4.6 Belanghebbende beklaagt zich erover dat hij in zijn bewijspositie is geschaad, doordat de Inspecteur heeft nagelaten in een eerder stadium toen hij, naar hij stelt, nog wel over schriftelijke bescheiden beschikte, om een onderbouwing van de verhogingen van de eigenwoningschuld te vragen. Voor zover hij stelt dat de Inspecteur door het niet stellen van vragen naar aanleiding van de in de aangiften vermelde verhogingen van de eigenwoningschuld bij belanghebbende de indruk heeft gewekt dat die gedragslijn berustte op een weloverwogen standpuntbepaling, zodat belanghebbende een gerechtvaardigd beroep op het vertrouwensbeginsel toekomt, overweegt het Hof het volgende. Een beroep op opgewekt vertrouwen door het volgen van de aangifte is slechts mogelijk, indien de kwestie uitdrukkelijk en gemotiveerd aan de orde is gesteld.

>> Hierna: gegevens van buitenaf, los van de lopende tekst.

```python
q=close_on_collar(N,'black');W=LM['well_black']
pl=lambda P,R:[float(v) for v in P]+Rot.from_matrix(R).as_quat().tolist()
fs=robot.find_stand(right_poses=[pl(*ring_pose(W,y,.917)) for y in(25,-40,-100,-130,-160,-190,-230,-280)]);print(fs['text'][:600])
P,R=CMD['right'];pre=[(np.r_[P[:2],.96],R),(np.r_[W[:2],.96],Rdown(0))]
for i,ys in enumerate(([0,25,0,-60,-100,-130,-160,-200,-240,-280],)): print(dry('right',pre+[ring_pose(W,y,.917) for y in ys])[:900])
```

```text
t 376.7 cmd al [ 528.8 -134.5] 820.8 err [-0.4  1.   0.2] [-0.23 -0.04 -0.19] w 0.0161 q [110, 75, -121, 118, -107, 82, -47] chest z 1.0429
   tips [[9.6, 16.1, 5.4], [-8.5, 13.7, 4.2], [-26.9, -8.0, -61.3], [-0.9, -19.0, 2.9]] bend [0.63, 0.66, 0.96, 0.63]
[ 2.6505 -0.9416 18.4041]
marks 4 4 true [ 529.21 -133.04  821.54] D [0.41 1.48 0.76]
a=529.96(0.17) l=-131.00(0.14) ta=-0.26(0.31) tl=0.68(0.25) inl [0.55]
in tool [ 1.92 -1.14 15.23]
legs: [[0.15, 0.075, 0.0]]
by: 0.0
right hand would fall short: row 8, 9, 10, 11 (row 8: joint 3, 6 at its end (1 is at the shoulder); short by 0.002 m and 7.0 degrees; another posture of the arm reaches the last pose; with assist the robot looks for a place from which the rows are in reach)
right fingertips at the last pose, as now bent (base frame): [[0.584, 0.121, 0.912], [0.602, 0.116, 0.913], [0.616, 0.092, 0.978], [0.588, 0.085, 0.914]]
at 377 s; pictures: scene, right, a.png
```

Het in de aangifte opvoeren van een hogere eigenwoningschuld dan voorheen, is niet te beschouwen als het uitdrukkelijk en gemotiveerd aan de orde stellen van het punt in kwestie (vgl. Hoge Raad 21 september 2007, nr. 42.575, LJN AY9013, BNB 2008/95).
Slotsom
Op grond van het vorenstaande is het hoger beroep ongegrond.